De l’Histoire avec un grand H, il résulte des histoires (des savoirs, individuels, de groupes… etc.). Il y a eu la préhistoire, il y a l’histoire et il y aura la post-histoire. Henri Lefebvre ne se contente pas, comme je le fais ici –d’effet d’annonce, mais il développe bien ses thèses.

 

L’histoire comme concept complexe qui tend à l’universalité est en crise comme les autres crises (philosophie, économie, société…). Pour franchir le pas de la déconstruction, l’auteur fait appel au devenir comme dépassement.

 

Il aborde la question fondamentale des formes (logique, marchande, contrat, gestion de la vie et de l’espace). Sans pour autant oublier la démarche méthodologique et d’analyse qui traverse l’ensemble de son œuvre et que l’on retrouve dans ce chapitre.

 

« La démarche régressive (allant du présent au passé pour éclairer le présent par ce qu’il est devenu et ce qui est advenu), puis progressive (revenant au présent à partir de ses multiples et complexes conditions, ceci pour « l’analyser » non sans viser une « explication » difficilement exhaustive) permettrait d’expliquer le possible. Non pour fabriquer l’avenir, mais pour savoir le probable, écarter l’impossible.

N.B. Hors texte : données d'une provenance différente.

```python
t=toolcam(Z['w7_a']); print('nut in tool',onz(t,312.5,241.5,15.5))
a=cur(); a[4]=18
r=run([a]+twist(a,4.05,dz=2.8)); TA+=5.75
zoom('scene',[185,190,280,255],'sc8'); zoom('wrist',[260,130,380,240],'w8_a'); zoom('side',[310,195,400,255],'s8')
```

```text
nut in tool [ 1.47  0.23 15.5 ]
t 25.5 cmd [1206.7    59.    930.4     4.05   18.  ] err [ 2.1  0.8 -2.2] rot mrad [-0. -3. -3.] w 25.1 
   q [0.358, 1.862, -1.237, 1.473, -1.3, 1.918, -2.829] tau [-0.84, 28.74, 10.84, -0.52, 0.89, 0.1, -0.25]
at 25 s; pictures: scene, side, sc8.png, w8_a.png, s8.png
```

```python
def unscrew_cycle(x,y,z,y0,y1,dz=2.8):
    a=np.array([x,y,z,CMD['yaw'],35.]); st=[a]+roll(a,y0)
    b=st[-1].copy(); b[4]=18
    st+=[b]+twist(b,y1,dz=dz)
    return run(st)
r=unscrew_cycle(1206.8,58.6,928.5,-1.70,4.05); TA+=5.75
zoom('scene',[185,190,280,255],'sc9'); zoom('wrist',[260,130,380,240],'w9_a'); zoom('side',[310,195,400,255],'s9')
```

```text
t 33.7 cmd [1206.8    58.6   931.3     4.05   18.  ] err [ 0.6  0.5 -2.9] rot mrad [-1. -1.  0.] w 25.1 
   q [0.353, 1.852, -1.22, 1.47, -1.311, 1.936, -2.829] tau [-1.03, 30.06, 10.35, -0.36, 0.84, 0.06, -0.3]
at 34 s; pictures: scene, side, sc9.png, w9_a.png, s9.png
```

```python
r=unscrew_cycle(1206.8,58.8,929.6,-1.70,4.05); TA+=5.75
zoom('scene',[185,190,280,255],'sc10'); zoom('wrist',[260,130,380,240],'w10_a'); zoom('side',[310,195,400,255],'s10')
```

Le passé de l’histoire et du devenir prendrait ainsi place, dans la philosophie renouvelée, à côté de la pensée du logico-mathématique et de la pensée du politique. Dans un système ? Non dans un projet. Selon quelle démarche méthodique ? Par déduction (logique) ? Non. Par induction, c’est à dire en extrapolant, en passant à la limite ? Non. Par transduction, à savoir par construction d’un projet virtuel, en tenant compte des « données », mais aussi des tendances et tensions, de l’héritage dit historique, de ce qu’il a de vivant – et de mort… » p 47.

Peut-être vivons--nous dans une période transitionnelle.